My Mary Oliver Poem #5: "The Loon on Oak-Head Pond"
The Loon on Oak-Head Pond
cries for three days, in the gray mist.
cries for the north it hopes it can find.
plunges, and comes up with a slapping pickerel.
blinks its red eye.
cries again.
you come every afternoon, and wait to hear it.
you sit a long time, quiet, under the thick pines,
in the silence that follows.
as though it were your own twilight.
as though it were your own vanishing song.

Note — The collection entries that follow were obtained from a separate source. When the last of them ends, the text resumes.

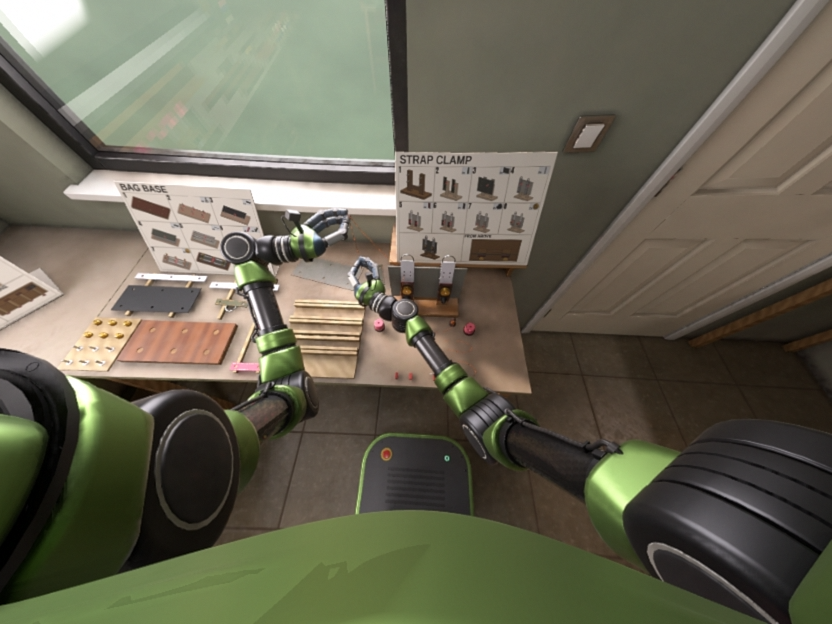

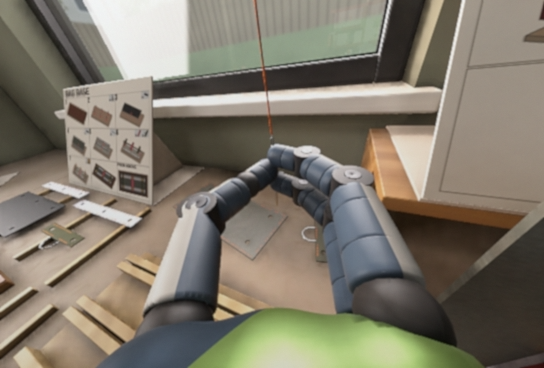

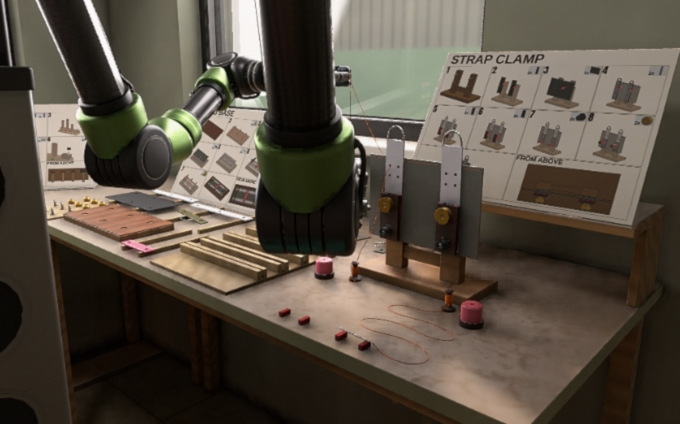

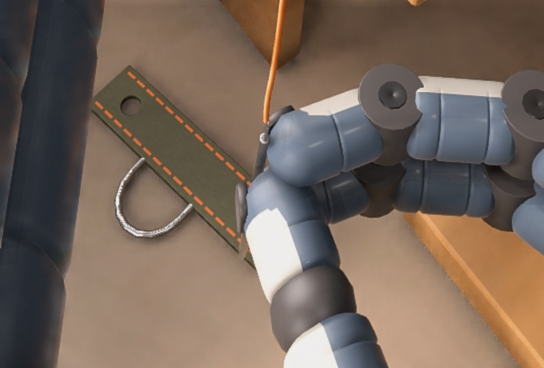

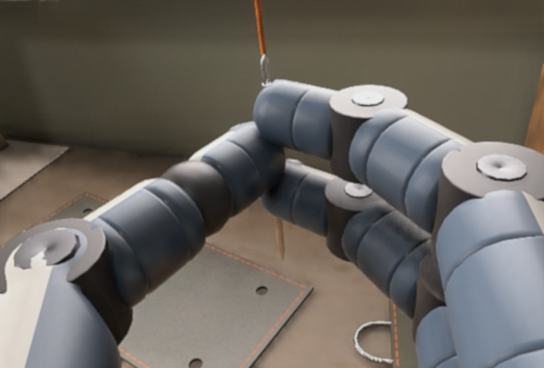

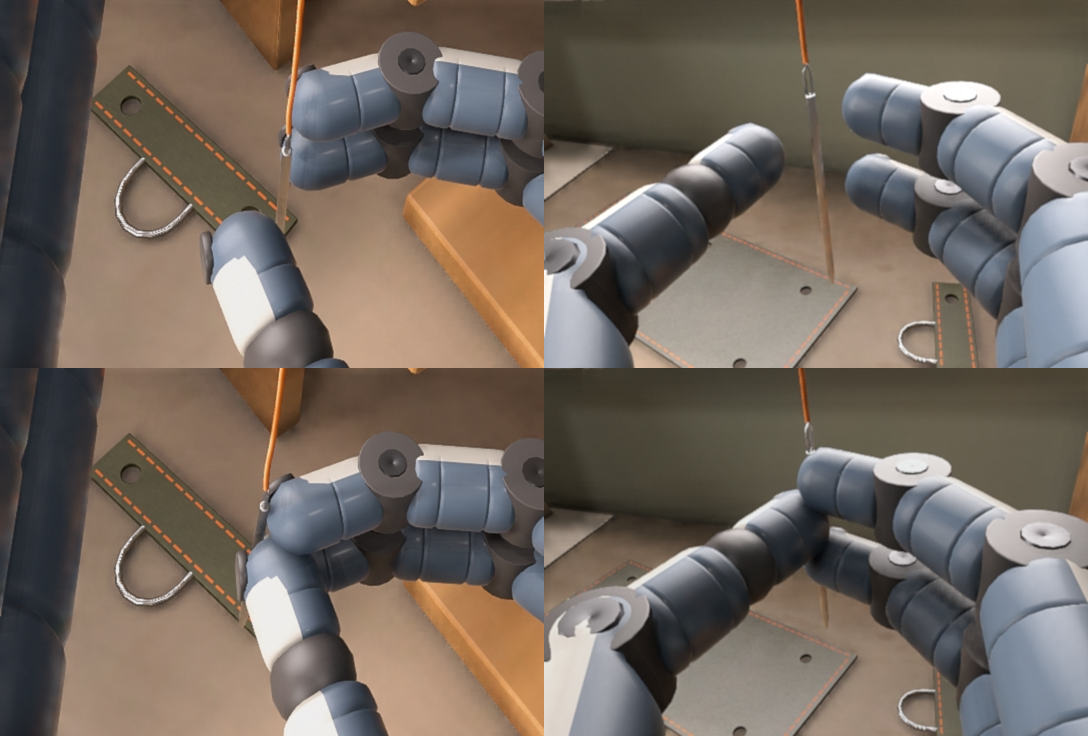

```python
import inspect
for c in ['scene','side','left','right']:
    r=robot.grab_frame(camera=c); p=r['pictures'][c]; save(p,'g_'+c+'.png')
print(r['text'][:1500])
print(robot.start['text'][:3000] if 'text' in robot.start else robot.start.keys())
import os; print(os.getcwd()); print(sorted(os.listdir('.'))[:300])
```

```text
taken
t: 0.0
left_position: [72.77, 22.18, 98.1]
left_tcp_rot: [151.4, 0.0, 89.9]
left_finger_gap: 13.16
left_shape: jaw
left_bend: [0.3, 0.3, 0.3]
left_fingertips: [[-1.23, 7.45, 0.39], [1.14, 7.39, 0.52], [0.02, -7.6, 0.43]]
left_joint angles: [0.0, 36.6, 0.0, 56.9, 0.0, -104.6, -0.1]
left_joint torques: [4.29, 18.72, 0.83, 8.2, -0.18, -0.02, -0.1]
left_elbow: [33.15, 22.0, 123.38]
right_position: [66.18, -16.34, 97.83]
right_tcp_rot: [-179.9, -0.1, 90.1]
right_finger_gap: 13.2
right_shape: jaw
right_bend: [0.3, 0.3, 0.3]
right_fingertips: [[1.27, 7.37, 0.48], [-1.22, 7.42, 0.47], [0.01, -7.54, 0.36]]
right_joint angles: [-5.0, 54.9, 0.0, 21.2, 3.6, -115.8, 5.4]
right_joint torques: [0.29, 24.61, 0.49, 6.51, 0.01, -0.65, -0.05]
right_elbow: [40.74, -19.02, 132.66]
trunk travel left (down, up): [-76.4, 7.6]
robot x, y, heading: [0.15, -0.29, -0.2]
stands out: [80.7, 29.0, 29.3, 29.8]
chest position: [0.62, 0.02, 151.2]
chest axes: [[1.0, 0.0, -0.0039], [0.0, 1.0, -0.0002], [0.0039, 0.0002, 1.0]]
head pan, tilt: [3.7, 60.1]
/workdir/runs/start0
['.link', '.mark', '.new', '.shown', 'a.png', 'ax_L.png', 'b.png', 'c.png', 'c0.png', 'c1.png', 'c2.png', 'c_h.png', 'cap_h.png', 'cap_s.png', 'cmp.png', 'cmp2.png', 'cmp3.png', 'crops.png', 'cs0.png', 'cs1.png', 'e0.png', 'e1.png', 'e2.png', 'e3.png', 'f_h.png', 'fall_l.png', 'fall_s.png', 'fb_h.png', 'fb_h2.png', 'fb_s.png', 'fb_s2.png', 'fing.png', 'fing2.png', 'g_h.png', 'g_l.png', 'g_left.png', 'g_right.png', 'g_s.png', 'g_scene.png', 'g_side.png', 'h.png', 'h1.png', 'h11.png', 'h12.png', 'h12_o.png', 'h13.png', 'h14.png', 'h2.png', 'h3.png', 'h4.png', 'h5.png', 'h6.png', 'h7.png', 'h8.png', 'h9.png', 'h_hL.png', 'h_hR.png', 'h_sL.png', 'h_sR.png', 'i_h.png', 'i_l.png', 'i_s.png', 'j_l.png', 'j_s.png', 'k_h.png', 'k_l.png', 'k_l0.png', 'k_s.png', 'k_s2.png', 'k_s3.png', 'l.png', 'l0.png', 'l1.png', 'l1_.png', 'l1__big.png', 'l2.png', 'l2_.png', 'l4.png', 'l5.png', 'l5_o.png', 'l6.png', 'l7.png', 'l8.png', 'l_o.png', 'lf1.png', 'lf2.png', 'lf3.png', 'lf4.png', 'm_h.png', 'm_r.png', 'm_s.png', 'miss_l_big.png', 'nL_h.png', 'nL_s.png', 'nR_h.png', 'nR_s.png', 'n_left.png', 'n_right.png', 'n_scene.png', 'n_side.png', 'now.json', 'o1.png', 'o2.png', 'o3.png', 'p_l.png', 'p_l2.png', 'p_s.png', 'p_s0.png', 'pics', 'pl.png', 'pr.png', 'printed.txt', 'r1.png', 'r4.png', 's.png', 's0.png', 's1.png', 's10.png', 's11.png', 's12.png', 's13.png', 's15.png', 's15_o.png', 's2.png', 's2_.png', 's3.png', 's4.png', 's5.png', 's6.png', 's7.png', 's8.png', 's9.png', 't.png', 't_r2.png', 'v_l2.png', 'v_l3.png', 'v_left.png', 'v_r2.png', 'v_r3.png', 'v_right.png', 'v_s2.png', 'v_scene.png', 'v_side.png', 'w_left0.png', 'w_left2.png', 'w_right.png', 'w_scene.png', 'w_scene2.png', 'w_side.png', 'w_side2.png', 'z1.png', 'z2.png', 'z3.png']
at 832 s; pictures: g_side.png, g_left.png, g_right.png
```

This poem was an interesting one to me when I read it for the first time. The second time I read the poem, it resonated so much more deeply. The poem is melancholy, with the Loon crying for days on end--crying at a lost hope it seems, for the north it desires and the food it hungers for. I saw myself in that loon, a reflection back to days of crushed hopes and dreams. A memory of feeling so close to thing I desired most, only to have those hopes and dreams vanish, my desires slipping through my fingers. I know I am not alone in that feeling. It's a common human experience--wanting something so greatly and being absolutely crushed when you don't get all you hope and wish and dream for. Those shattered dreams leading to the flowing of tears. After the cries of lament (which remind me so much of the psalms of lament in the Old Testament of the Bible), my attention shifted to the second half of the poem. It's interesting to me that the author and reader play the role of the observer in this poem, listening to the cries of the loon. In my own reading of this poem, I see the observer (and honestly, myself) looking to nature, to the natural world, to the loon, to identify with our experiences. To see the loon, or other animals, who still cry out in anguish, just as we do. We identify and connect with nature and the wild over these shared experiences and emotions. Our story seemingly interwoven with theirs. Yet, this observer, in the silence and solitude of the forest, finds her inner peace, a reprieve despite the cries that await. I look to the silence and solitude of nature to escape from the turmoil and restlessness that consume my every day. And when I am sorrowful, I often look to nature as my reprieve, to bring a sense of calm and stability back to my life. Surely, I am not the only one.